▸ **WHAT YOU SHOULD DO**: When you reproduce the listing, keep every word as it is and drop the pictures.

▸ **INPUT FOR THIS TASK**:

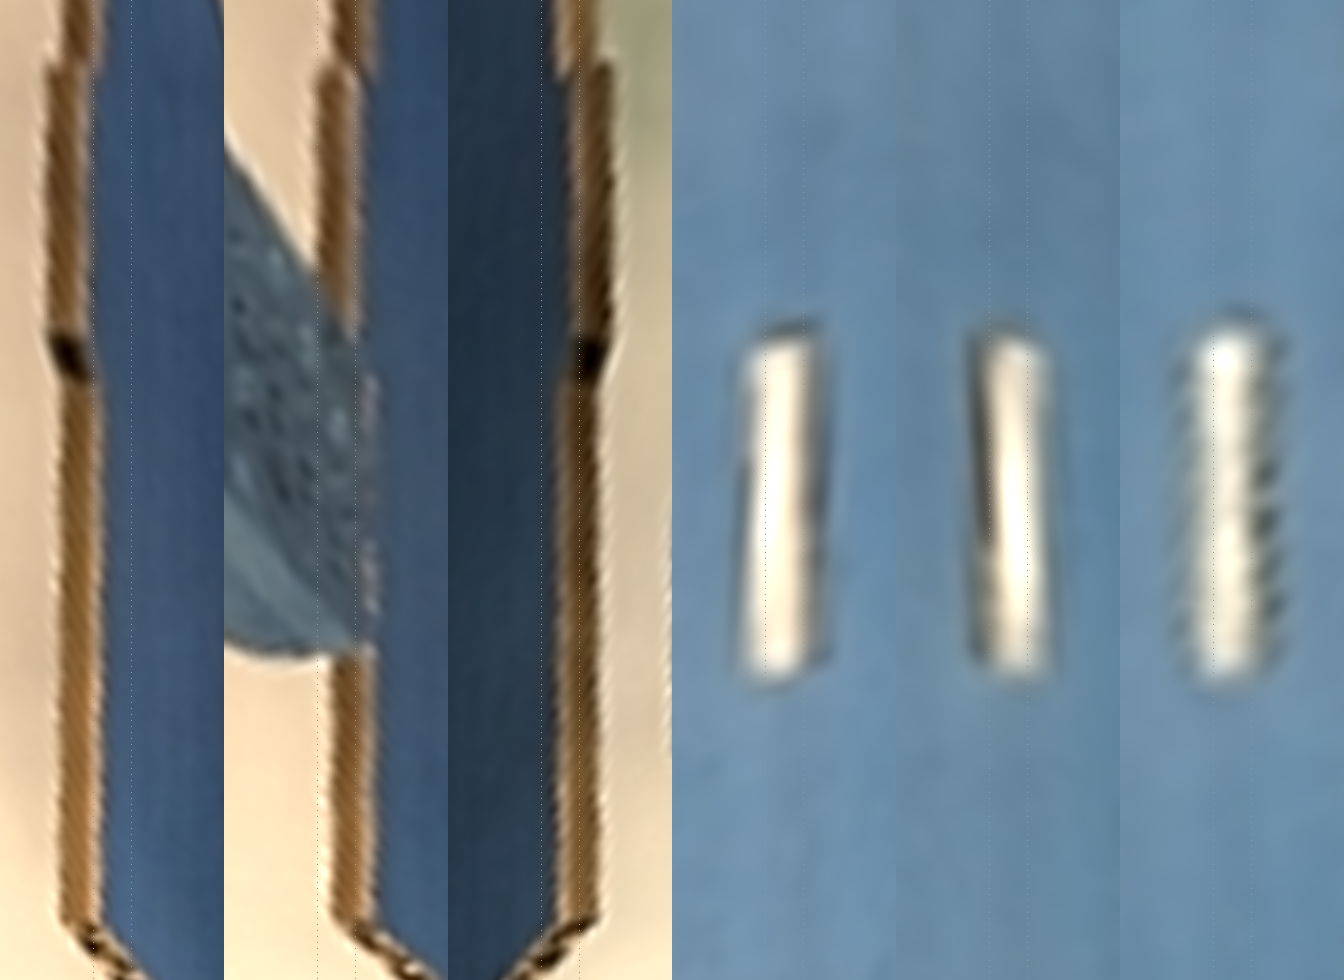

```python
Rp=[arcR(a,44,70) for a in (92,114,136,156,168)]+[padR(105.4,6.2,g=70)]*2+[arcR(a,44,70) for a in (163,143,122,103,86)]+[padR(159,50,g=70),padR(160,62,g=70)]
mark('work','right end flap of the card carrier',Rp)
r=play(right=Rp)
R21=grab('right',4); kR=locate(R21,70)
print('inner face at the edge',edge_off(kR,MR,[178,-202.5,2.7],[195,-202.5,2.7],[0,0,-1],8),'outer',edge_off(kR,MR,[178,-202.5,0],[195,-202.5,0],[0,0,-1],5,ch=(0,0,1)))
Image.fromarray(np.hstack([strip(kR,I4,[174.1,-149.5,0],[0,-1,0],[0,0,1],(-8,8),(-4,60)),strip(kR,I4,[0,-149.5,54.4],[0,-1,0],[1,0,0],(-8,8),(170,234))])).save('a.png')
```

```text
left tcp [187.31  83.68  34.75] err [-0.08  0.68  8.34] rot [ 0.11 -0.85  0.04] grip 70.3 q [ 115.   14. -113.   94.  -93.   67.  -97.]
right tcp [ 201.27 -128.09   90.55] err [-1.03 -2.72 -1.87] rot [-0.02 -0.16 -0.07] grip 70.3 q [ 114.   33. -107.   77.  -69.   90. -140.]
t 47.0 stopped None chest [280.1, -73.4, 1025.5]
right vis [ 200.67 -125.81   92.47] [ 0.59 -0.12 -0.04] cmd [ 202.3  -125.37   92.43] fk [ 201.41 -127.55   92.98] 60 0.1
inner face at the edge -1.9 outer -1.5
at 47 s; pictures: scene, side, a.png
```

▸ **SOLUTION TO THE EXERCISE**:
```python
Rp=[arcR(a,44,70) for a in (92,114,136,156,168)]+[padR(105.4,6.2,g=70)]*2+[arcR(a,44,70) for a in (163,143,122,103,86)]+[padR(159,50,g=70),padR(160,62,g=70)]
mark('work','right end flap of the card carrier',Rp)
r=play(right=Rp)
R21=grab('right',4); kR=locate(R21,70)
print('inner face at the edge',edge_off(kR,MR,[178,-202.5,2.7],[195,-202.5,2.7],[0,0,-1],8),'outer',edge_off(kR,MR,[178,-202.5,0],[195,-202.5,0],[0,0,-1],5,ch=(0,0,1)))
Image.fromarray(np.hstack([strip(kR,I4,[174.1,-149.5,0],[0,-1,0],[0,0,1],(-8,8),(-4,60)),strip(kR,I4,[0,-149.5,54.4],[0,-1,0],[1,0,0],(-8,8),(170,234))])).save('a.png')
```

```text
left tcp [187.31  83.68  34.75] err [-0.08  0.68  8.34] rot [ 0.11 -0.85  0.04] grip 70.3 q [ 115.   14. -113.   94.  -93.   67.  -97.]
right tcp [ 201.27 -128.09   90.55] err [-1.03 -2.72 -1.87] rot [-0.02 -0.16 -0.07] grip 70.3 q [ 114.   33. -107.   77.  -69.   90. -140.]
t 47.0 stopped None chest [280.1, -73.4, 1025.5]
right vis [ 200.67 -125.81   92.47] [ 0.59 -0.12 -0.04] cmd [ 202.3  -125.37   92.43] fk [ 201.41 -127.55   92.98] 60 0.1
inner face at the edge -1.9 outer -1.5
at 47 s; pictures: scene, side, a.png
```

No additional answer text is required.